It's also a Peach, a Teach, a Quiche (if you firm up the crust), or my all-time fav, Life is a Reach.

Life is a Reach. Get it? I don't.

***

Now we've dealt with pets, pepperoni, politics, Pop Tarts, and poetry, the only p-word left to mess up our day would be piss.

As I compose my memoir, covering years of doing this and that, going here and there, with lots of ups and downs, big things and little things, minor achievements and major failures, writing ledes and  kickers, the inevitable question pops up like a Jolly Roger Watermelon.

Is any of it true?

Well, to answer that would take the piss out of the whole thing.

***

One of my grandkids has a pet theory, and no, as far as I can tell she doesn't yet have an issue with talking to herself.

Instead, she talks to her parents, and even sometimes to her hard-of hearing grandfather.

"When I was eight," she said recently, "I had to go to bed at eight. Now I'm nine I have to go to bed at nine.

"That means when I turn ten, I should be able to stay up 'til ten and when I'm eleven I should be able to stay up until eleven. When I'm twelve..."

"That's all fine and good," I interrupted. "But what about when you're seventy-three?"

-30-

Wednesday, June 17, 2020

Back in the Day

Once you retire and don't have any real schedule any more, it's natural to start losing track of what specific day it is. One way to fight that is through song. Just sing your way through the week.

"Monday, Monday, can't trust that day..." -- Dennis Doherty / John Edmund Andrew Phillips 

"Goodbye Ruby Tuesday / Who could hang a name on you?" -- Rolling Stones 

"Wednesday Morning 3 a.m." -- Simon & Garfinkle

And I was Thursday's child" -- --David Bowie / Reeves Gabrels

"I've got Friday on my mind"-- George Redburn Young / Harry Vanda

"'Cause Saturday night's the night I like" -- Elton John / Bernard Taupin

" (T)here's something in a Sunday / Makes a body feel alone" -- Kris Kristofferson (Johnny Cash)

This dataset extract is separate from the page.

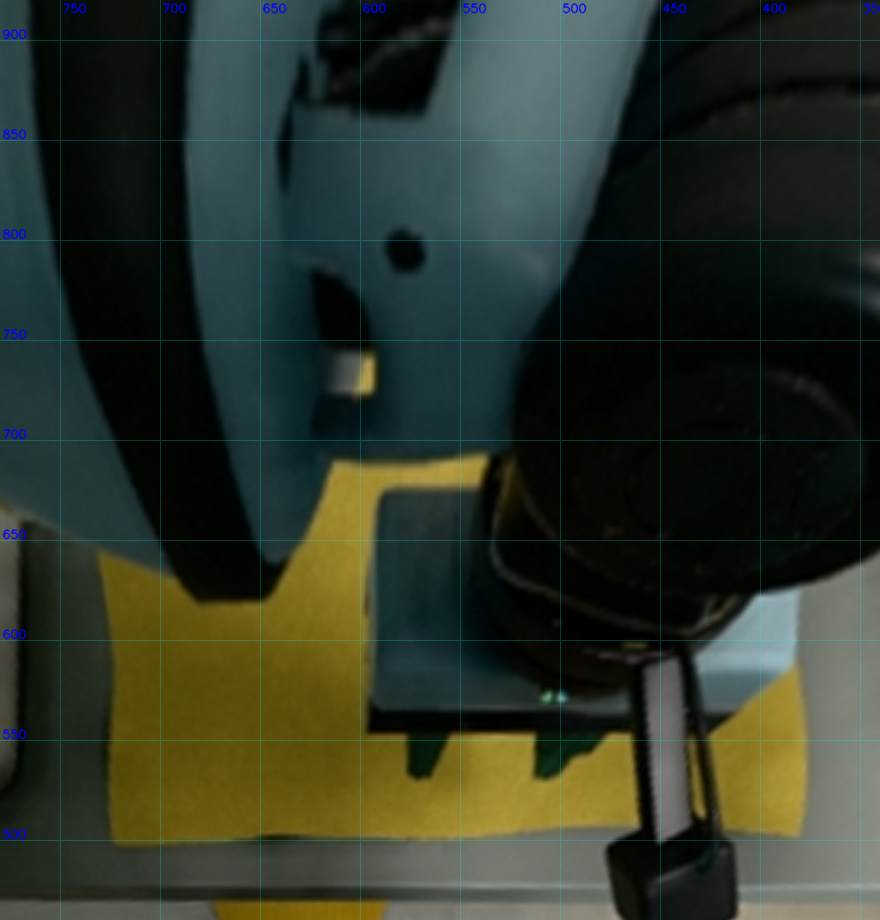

That's just a representative sample, of course; there are plenty more songs to sing for every day of the week.  

***
We mailed a vial of my spit to Ancestry.com, so we'll see where that leads us. My kids got me the kit for my birthday. I'm hoping that it turns out that I am descended from a bat.

Seriously, I don't know what to expect, as I have not kept up in detail with advances in knowledge based on DNA. Apparently, if we triangulate my DNA with my kids, we'll be able to project something backwards about our ancestors.

Until a few years ago, the only thing most of us knew about who we came from were via stories, most of which were passed on within the family, one generation to the next.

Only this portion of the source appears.